- Major cult center: Hattusa

= Ḫašamili =

Hittite household and smithing god

Ḫašamili (also romanized as Ḫašammili; the variant Ḫašameli appears in the text CTH 617) was a god worshiped in Bronze Age Anatolia. He originated in religious beliefs of the Hattians, and later came to be incorporated into the Hittite, Palaic and Luwian pantheons. He was regarded as a protective household deity, and was additionally associated with metalworking. He appears in the myth of Ḫaḫḫima, but his role in it is not fully understood.

==Name and character==
The theonym Ḫašamili originates in the Hattic language. Multiple phonetic spellings are attested in cuneiform texts in Hattic, Hittite and Palaic.

Ḫašamili's character is not fully understood. Volkert Haas considered him primarily an apotropaic deity responsible for the protection of children. According to Piotr Taracha he was regarded as a household deity responsible for the well-being of families, and in that capacity was closely associated with Zilipuri. It is also assumed that he was a smithing god. He is described as a "strong smith" (^{LÚ}SIMUG innarawandan) in the temple construction ritual CTH 726.1, which also associates him with iron, nails and bronze hammers. Romina Della Casa suggests that by extension of his role as a divine smith he might have been also regarded as a war god, which might be reflected in Muršili's Annals (CTH 62) where he is credited with hiding the Hittite army from enemies, though due to lack of details in the relevant passage this proposal remains speculative.

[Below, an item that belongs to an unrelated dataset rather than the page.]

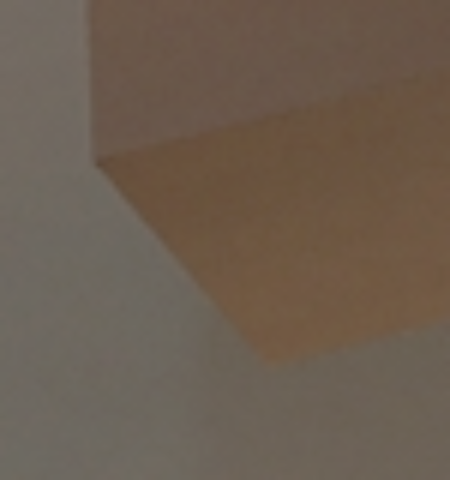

Charles W. Steitler proposes that the goddess Aššiyanza (or Aššiyaza), "beloved", who appears in offering lists either immediately after Ḫašamili or in sequence with him and Kuwannaniya, was regarded as his partner; he suggests she was either an epithet (or alternate name) of Kuwannaniya or a similar spring goddess.

==Worship==
The theonym Ḫazamil attested in Old Assyrian texts from the karum (trading colony) Kanesh is presumed to be an early variant of Ḫašamili's name. He was also grouped with other "gods of Kanesh", such as Ḫalki, Pirwa and Maliya, in later Hittite sources.

Ḫašamili was already commonly worshiped by Hittites and Luwians in the Old Hittite period, which according to Piotr Taracha likely indicates he was among the Hattic deities who had no earlier counterparts in their pantheon. A temple dedicated to him existed in Hattusa. He was also among the deities celebrated during the KI.LAM festival held in this city. He is additionally attested in rituals pertaining to the poorly understood ḫešta building alongside Zilipuri; both of them appear as members of a group of deities associated with Lelwani. In the treaty between Šuppiluliuma I and Šattiwaza of Mitanni, he is listed as one of the divine witnesses on the Hittite side.

Luwian cities in which Ḫašamili was worshiped include Tauriša, located in the basin of the river Zuliya (modern Çekerek River), and nearby Karaḫna.

Ḫašamili was also incorporated into the pantheon of the Palaians, whose religion was heavily influenced by the Hattians. He is mentioned in the descriptions of ceremonies held in the temple of their head god Ziparwa in Hattusa. In this context, he formed a group alongside Kataḫzipuri, Kammamma, Ḫilanzipa, Gulzannikeš and Uliliyantikeš.

Based on the phonetic similarity of the names it has been suggested that Kasmilos, a figure regarded as the brother of Kaberoi in Samothrace and sometimes identified with Hermes, might have been a late reflection of Ḫašamili. Ian Rutherford proposes that his cult might have originally been transferred to the west from Pala through Wilusa or Assuwa. However, he stresses there is ultimately very little certain evidence for Hittite influence on later Greek religion.

==Mythology==
Ḫašamili appears in the myth of Ḫaḫḫima, in which he and the fate goddesses (Gulšeš) are the only deities who manage to escape from the eponymous being, presumed to be a personification of frost or numbness. The myth relays that he was spared because his brothers were also the brothers of Ḫaḫḫima. Due to imperfect understanding of his character this part of the narrative remains poorly understood. No other text refers to any deities as his siblings, though Volkert Haas suggests that a group consisting of divine representations of the moon, the stars and the night included alongside him in lists of offerings might be meant. His proposal is also supported by Romina Della Casa.